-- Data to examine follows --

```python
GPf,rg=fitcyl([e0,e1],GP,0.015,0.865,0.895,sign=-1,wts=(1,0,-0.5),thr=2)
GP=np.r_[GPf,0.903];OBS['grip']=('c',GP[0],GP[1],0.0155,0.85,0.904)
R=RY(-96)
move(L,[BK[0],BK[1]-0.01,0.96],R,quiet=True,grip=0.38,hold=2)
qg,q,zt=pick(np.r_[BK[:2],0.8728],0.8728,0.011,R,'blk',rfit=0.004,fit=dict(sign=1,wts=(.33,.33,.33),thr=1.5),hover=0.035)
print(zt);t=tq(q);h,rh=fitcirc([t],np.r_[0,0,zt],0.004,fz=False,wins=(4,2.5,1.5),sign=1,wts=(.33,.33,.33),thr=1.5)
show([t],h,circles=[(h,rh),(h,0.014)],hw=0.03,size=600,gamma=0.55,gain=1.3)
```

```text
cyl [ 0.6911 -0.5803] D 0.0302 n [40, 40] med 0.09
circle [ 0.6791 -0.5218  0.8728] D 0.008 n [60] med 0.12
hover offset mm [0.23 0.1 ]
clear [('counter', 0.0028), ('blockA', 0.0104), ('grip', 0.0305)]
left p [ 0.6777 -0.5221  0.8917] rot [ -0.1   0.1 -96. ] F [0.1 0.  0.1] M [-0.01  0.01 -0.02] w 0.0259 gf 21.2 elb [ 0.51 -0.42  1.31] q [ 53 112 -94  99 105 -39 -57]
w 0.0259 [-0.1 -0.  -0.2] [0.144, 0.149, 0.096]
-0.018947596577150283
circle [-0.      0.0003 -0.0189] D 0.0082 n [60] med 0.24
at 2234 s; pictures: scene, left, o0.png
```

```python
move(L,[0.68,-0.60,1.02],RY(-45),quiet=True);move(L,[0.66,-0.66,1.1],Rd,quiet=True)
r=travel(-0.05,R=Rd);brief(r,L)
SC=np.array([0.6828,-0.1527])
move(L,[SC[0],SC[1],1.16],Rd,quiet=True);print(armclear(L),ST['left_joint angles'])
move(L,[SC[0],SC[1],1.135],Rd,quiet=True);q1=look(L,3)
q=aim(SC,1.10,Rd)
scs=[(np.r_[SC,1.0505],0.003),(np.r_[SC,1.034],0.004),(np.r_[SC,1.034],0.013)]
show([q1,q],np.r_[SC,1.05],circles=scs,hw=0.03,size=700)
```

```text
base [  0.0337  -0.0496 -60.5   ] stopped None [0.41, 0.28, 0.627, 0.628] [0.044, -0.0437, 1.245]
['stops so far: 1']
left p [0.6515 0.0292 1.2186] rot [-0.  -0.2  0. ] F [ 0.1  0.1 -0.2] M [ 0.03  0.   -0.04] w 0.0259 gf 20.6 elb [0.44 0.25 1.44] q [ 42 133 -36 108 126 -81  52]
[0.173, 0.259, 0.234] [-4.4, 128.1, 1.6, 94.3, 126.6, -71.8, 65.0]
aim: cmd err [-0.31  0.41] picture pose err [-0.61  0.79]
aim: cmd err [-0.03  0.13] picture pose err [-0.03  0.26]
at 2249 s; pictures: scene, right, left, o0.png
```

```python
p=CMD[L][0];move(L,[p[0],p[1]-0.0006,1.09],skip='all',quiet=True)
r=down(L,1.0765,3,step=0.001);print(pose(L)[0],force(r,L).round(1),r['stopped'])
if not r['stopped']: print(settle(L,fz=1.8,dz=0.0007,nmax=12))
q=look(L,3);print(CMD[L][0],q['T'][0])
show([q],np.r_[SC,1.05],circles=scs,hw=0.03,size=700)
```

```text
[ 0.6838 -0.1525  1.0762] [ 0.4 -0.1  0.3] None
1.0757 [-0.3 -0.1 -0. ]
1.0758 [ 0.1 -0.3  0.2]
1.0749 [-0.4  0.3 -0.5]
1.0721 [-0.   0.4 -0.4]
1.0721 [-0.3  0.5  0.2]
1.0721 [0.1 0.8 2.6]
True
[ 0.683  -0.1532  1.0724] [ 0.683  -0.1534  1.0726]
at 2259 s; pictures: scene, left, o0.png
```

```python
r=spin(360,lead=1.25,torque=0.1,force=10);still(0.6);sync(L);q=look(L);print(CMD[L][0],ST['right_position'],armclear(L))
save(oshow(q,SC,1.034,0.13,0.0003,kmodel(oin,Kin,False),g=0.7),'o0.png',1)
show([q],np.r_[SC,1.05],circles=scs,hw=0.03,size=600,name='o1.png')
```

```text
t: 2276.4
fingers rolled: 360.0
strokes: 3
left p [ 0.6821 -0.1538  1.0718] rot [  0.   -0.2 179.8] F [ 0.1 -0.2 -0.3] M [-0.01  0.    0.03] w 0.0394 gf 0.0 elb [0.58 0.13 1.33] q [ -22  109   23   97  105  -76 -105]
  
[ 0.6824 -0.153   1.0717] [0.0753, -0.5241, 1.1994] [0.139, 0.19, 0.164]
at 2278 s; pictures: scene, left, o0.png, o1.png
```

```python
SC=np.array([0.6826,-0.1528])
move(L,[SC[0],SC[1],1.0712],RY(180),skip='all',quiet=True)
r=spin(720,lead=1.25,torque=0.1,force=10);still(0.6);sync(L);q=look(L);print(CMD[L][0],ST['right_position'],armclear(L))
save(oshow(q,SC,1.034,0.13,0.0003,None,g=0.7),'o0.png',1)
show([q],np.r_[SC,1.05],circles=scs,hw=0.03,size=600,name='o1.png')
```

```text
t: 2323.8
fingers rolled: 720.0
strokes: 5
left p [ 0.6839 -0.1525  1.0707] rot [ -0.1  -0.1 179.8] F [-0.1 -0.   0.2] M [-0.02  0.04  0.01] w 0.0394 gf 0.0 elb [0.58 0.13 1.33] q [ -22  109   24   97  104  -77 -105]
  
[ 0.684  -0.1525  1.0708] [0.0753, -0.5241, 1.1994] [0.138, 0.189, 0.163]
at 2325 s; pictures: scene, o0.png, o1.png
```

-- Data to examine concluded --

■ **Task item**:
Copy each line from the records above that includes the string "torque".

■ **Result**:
r=spin(360,lead=1.25,torque=0.1,force=10);still(0.6);sync(L);q=look(L);print(CMD[L][0],ST['right_position'],armclear(L))
r=spin(720,lead=1.25,torque=0.1,force=10);still(0.6);sync(L);q=look(L);print(CMD[L][0],ST['right_position'],armclear(L))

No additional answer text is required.